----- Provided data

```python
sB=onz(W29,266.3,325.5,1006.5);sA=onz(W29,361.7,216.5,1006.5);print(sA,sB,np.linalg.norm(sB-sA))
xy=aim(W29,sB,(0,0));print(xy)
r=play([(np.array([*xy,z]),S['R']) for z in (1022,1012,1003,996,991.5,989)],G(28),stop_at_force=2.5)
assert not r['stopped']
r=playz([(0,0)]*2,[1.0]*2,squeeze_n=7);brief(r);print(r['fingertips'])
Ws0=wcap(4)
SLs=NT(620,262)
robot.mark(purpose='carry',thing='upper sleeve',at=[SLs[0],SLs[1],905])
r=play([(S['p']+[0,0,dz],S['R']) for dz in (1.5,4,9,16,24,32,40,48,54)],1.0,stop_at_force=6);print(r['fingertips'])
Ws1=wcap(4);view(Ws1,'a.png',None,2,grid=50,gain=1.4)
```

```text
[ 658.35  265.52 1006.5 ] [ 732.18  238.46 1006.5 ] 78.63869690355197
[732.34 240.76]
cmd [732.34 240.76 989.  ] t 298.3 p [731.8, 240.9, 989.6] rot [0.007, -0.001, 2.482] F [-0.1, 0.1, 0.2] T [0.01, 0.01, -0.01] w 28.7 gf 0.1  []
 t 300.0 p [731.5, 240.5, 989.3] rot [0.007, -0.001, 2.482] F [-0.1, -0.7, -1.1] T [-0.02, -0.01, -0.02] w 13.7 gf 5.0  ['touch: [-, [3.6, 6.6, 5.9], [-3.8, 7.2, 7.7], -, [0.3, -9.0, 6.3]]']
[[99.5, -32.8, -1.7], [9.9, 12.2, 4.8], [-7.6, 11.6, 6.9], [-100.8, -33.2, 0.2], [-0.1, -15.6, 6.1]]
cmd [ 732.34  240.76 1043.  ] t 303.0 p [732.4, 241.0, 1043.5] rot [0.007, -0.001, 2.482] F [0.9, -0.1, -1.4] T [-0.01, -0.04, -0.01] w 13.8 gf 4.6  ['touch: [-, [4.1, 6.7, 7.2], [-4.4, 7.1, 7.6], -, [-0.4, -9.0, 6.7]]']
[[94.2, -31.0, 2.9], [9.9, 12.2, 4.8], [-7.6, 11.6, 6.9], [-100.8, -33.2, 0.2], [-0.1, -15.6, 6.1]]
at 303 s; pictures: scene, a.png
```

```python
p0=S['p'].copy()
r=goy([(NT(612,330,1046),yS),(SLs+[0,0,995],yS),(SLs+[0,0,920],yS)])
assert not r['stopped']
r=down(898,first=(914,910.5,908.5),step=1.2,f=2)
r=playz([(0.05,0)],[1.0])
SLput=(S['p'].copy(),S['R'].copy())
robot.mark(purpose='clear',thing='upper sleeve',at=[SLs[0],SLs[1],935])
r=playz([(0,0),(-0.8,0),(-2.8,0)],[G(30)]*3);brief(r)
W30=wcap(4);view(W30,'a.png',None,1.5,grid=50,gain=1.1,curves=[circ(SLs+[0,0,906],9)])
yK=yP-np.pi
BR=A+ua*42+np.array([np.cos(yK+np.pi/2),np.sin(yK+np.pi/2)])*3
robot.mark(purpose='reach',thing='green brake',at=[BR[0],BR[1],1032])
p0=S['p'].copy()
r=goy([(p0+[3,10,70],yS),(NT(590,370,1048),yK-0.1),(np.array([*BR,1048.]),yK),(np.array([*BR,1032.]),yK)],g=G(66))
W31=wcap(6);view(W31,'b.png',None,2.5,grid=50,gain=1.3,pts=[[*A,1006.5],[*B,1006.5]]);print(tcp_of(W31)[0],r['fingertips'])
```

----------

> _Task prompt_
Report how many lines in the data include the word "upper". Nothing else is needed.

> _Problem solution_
2